July 20, 2017
By Alex Keown, BioSpace.com Breaking News Staff
BARCELONA – Shares of Spanish biotech company ORYZON Genomics have plummeted more than 23 percent after Swiss drug giant Roche ended a three-year-old developmental deal for the company’s leukemia and cancer treatments.
In its Thursday announcement, Oryzon said Roche’s decision to terminate the agreement was due to a portfolio prioritization. With Roche ending the deal, Oryzon will regain the rights to its investigational Lysine Specific Demethylase-1 (LSD1) inhibitor ORY-1001 for the treatment of patients with acute myeloid leukemia and small cell lung cancer from Roche. As part of its agreement with Roche, the larger company will complete a Phase I lung cancer trial, which Oryzon said should be complete within the next several months.
Carlos Buesa, chief executive officer of Oryzon, said his company was told Roche’s decision was not data driven, which could be good news for the future of the investigational drug. ORY-1001 is the company’s first clinical asset.
“During the next weeks, Oryzon will focus its efforts to regain the control of the asset as soon as possible to ensure the continuation of the clinical development plan without interruptions. We are fully committed to develop ORY-1001, a first-in-class, best-in-class LSD1 inhibitor that we believe has a clear potential in a broad range of tumors,” Buesa said in a statement.
Although Buesa said Roche’s decision did not have anything to do with potential problems with ORY-1001, investors have still been spooked. Shares of Oryzon, sold on the BME Spanish stock exchange, fell as much as 30 percent in early Thursday trading, but have climbed back up some during the afternoon. Shares of Oryzon Genomics are trading at €2.28, down from the opening price of €2.47.
The two companies struck the agreement in April 2014. Roche initially paid Oryzon $21 million in upfront cash. The Spanish company stood to gain more than $500 million in milestone payments.

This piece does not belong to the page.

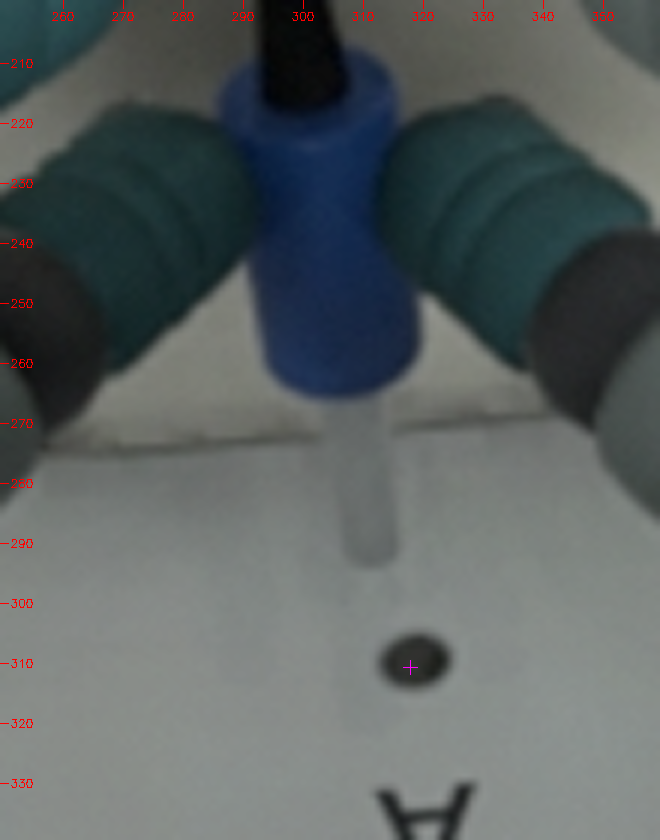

Roche has seen a string of failed drug trials and with additional challenges from the growing biosimilar market could be forced to readjust its financial guidance reports for 2017. In addition to walking away from the Oryzon deal, Roche also terminated a Phase II cancer program it gained from its acquisition of Seragon Pharmaceuticals.
Also earlier this summer, Roche began tweaking its operational strategy by culling some positions and shutting down manufacturing operations at a Massachusetts facility that was part of its small molecule network. The company also sold off a large South Carolina facility to Patheon NV in November 2016.